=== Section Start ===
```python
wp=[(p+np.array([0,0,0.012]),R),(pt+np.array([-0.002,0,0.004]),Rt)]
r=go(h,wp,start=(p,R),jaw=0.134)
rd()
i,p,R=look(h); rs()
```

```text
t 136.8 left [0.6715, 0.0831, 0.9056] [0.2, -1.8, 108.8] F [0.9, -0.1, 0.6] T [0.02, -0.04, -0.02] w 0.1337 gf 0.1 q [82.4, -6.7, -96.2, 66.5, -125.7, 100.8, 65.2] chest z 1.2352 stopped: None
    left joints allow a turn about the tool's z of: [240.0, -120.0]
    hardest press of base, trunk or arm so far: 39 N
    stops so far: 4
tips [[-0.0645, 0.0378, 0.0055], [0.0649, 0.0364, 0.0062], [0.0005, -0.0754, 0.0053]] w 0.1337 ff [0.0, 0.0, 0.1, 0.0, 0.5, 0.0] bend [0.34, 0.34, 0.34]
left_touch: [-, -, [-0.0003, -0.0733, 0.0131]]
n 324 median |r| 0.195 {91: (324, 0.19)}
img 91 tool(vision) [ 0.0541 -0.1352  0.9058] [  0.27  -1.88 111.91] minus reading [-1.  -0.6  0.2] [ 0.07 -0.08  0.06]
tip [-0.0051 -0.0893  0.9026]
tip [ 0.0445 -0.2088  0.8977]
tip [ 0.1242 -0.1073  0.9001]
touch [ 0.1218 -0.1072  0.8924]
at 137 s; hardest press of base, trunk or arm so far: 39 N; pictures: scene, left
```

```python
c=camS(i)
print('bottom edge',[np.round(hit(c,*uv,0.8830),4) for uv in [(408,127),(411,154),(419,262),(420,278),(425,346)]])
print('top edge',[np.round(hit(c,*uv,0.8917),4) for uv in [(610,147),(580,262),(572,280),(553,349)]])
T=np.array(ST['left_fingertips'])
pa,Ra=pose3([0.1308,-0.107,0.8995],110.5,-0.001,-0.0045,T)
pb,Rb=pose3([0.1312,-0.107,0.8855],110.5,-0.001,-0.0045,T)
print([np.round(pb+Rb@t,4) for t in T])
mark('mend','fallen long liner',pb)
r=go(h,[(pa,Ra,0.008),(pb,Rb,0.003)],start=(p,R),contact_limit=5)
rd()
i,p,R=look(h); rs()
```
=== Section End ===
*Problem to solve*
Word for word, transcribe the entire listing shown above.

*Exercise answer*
```python
wp=[(p+np.array([0,0,0.012]),R),(pt+np.array([-0.002,0,0.004]),Rt)]
r=go(h,wp,start=(p,R),jaw=0.134)
rd()
i,p,R=look(h); rs()
```

```text
t 136.8 left [0.6715, 0.0831, 0.9056] [0.2, -1.8, 108.8] F [0.9, -0.1, 0.6] T [0.02, -0.04, -0.02] w 0.1337 gf 0.1 q [82.4, -6.7, -96.2, 66.5, -125.7, 100.8, 65.2] chest z 1.2352 stopped: None
    left joints allow a turn about the tool's z of: [240.0, -120.0]
    hardest press of base, trunk or arm so far: 39 N
    stops so far: 4
tips [[-0.0645, 0.0378, 0.0055], [0.0649, 0.0364, 0.0062], [0.0005, -0.0754, 0.0053]] w 0.1337 ff [0.0, 0.0, 0.1, 0.0, 0.5, 0.0] bend [0.34, 0.34, 0.34]
left_touch: [-, -, [-0.0003, -0.0733, 0.0131]]
n 324 median |r| 0.195 {91: (324, 0.19)}
img 91 tool(vision) [ 0.0541 -0.1352  0.9058] [  0.27  -1.88 111.91] minus reading [-1.  -0.6  0.2] [ 0.07 -0.08  0.06]
tip [-0.0051 -0.0893  0.9026]
tip [ 0.0445 -0.2088  0.8977]
tip [ 0.1242 -0.1073  0.9001]
touch [ 0.1218 -0.1072  0.8924]
at 137 s; hardest press of base, trunk or arm so far: 39 N; pictures: scene, left
```

```python
c=camS(i)
print('bottom edge',[np.round(hit(c,*uv,0.8830),4) for uv in [(408,127),(411,154),(419,262),(420,278),(425,346)]])
print('top edge',[np.round(hit(c,*uv,0.8917),4) for uv in [(610,147),(580,262),(572,280),(553,349)]])
T=np.array(ST['left_fingertips'])
pa,Ra=pose3([0.1308,-0.107,0.8995],110.5,-0.001,-0.0045,T)
pb,Rb=pose3([0.1312,-0.107,0.8855],110.5,-0.001,-0.0045,T)
print([np.round(pb+Rb@t,4) for t in T])
mark('mend','fallen long liner',pb)
r=go(h,[(pa,Ra,0.008),(pb,Rb,0.003)],start=(p,R),contact_limit=5)
rd()
i,p,R=look(h); rs()
```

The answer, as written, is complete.